Re: hierarchical naming

[Frank Strauss <strauss@ibr.cs.tu-bs.de>]

Hi!


>> What do you think are the advantages? How does hierarchical naming in
>> the OIDs reduce the costs of implementing agents with current protocol
>> operations?

Andy> 1) Hierarchical naming allows more powerful and comprehensive
Andy>    data structures to exist. If the OIDs are flattened out,
Andy>    then you can't represent embedded ARRAYs. [...]

Please don't mix up the feature of hierarchical data structures, which
Juergen and I do like and support in SMIng as well, with the question
about the naming used to transport data via SNMP. With respect to these
issues, the goal of SMIng is to

 (a) support a `rich' data model that complies to many user aspects much
     better than the SMIv2 data model, and
 (b) support a protocol mapping to SNMP so that applications developed by
     using SMIng MIBs are completely compatible with old SNMP applications.

It's not our intention to care about (b) at the expense of (a).


Maybe, we should take a step backwards and talk about what we mean by
`naming'? My understanding of naming is to give data objects and
instances thereof well defined `names' or `addresses' so that they can
be referred within a specific environment, e.g. by OID in SNMP, or by the
name of a variable or a typed pointer in a program fragment. The
intuitive naming at the level of SMI definitions leads to expressions
like `myCounter.c32pair.c32low' and `ifTable[17].ifIndex', which is
fine with me. The naming in C or Java code generated by a MIB compiler
would probably be quite similar (maybe translating `-' to `_' and
using some prefixes or suffixes). The question is, what the naming on
the level of SNMP (thus, the OID mapping) should look like. I think, it
should be equal to the existing OID naming scheme for compatibility
reasons. And I don't think that this affects the benefits we want to
achieve at the level of SMI definitions of data structures.


Andy> 2) Manual flattening of complex data structures will likely be 
Andy>    labor-intensive and error-prone. A MIB writer will have to
Andy>    recursively iterate through all the levels of the data
Andy>    structure and create sequential OID assignments for them.

Doing this flat OID assignment is very easy. However, mistakes can easily
be detected by a MIB compiler. Compatibilty to existing SNMP applications
is much more important.


Andy> 3) It is difficult to analyze OIDs by inspection, but this has to be
Andy>    done for debugging. A complex data structure which is flattened
Andy>    out somewhat arbitrarily will be difficult to reconstruct by hand.

Looking at the examples in the SMI-DS I-D I had much more problems to
decode OIDs than with the old simple flat OID structure.

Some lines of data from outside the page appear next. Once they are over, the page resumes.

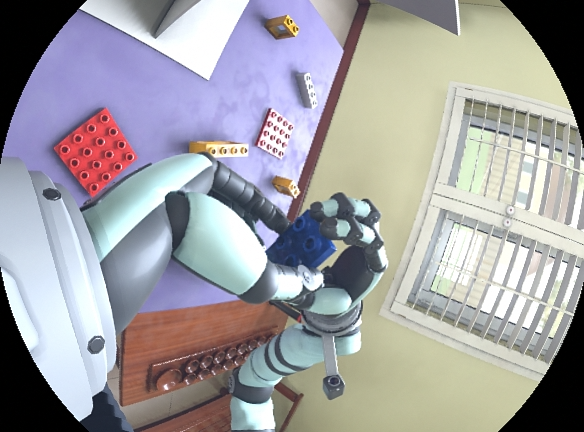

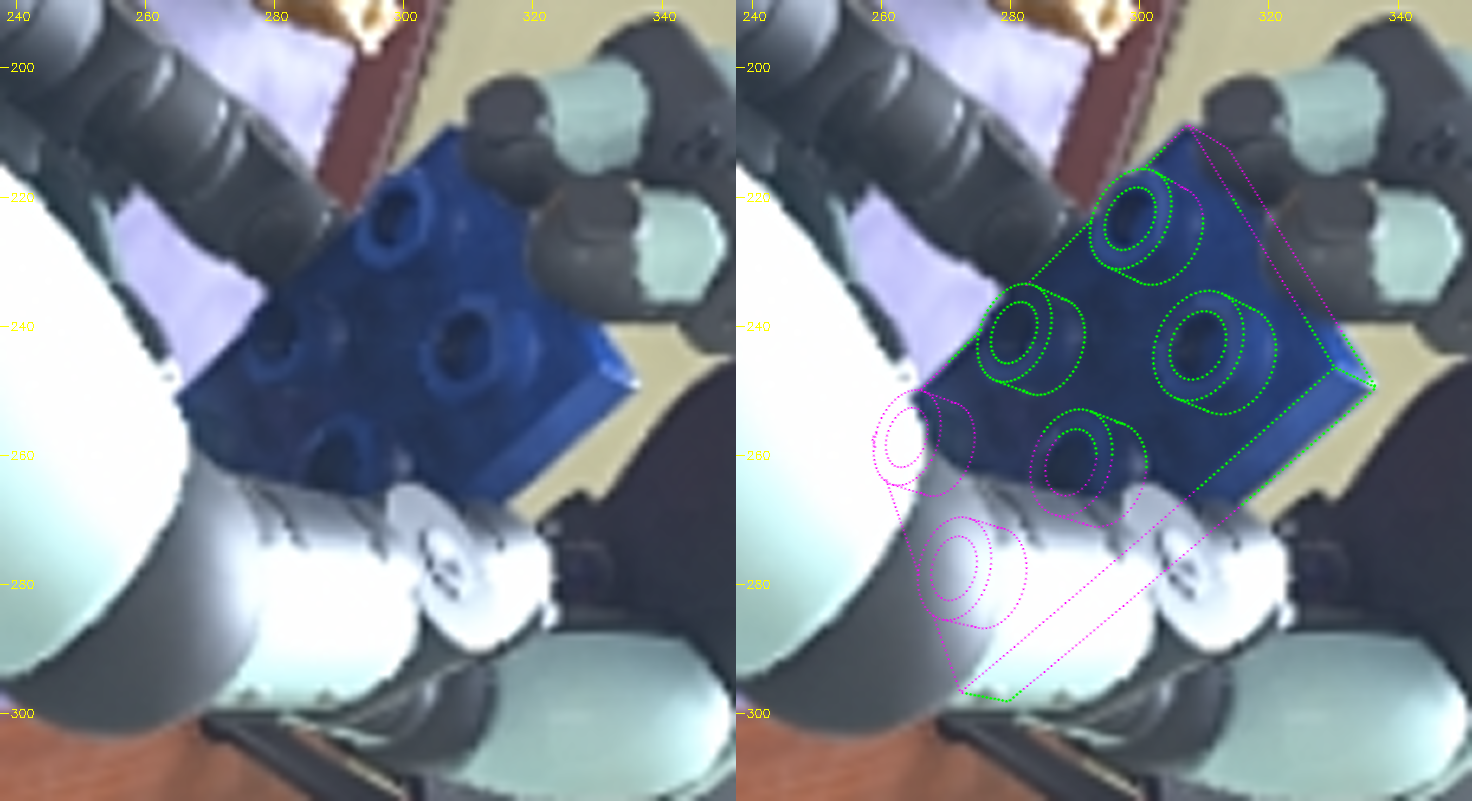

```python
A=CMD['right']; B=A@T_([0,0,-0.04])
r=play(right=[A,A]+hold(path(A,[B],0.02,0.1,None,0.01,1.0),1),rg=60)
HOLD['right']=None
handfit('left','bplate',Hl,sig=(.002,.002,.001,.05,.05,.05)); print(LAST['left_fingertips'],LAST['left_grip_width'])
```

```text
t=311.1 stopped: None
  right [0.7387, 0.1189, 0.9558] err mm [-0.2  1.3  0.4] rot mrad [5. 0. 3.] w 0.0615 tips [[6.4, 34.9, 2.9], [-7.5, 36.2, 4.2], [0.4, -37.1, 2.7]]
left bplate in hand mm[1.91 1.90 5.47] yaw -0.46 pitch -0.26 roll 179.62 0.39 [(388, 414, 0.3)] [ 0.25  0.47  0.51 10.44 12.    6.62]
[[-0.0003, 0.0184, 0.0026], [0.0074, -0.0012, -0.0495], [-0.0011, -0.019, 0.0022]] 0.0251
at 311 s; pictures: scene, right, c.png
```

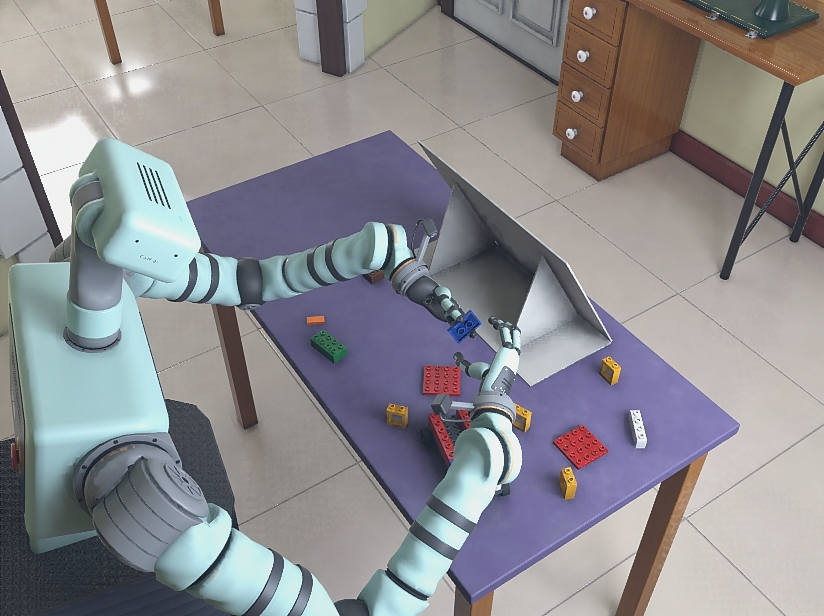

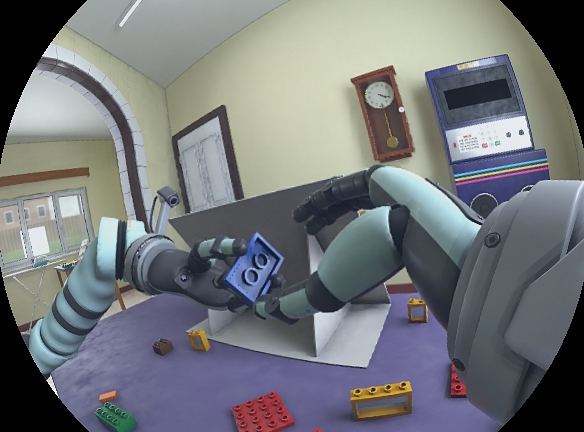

I must admit
that this is probably due to our habits of the past 10 years, but I
don't think that this would change significantly. Anyway, I think this
is just a minor criterion.


Andy> 4) Agent instrumentation and engine code will be able to dispatch
Andy>    by subtree, allowing for more modularized implementation. Using
Andy>    the ACL example, if the array of ACL rules if aclList.4, then
Andy>    that subroot can be dispatched to a single modular handler that
Andy>    processes the rules, even if the rule is made up of multiple
Andy>    attributes. The handler for the ACL name (e.g. aclList.2)
Andy>    does not need to know anything about the structure or indexing
Andy>    of the ACL rules. This is one of the goals of data abstraction.

But in practice, we do have things like VACM! And, e.g., there are VACM
configurations giving access to a specific user on all objects of an
array (table). This relies on a prefix which contains a fixed-length
column identifier part that can be wildcarded at the VACM setup. With
your naming scheme, VACM could no longer be used this way. 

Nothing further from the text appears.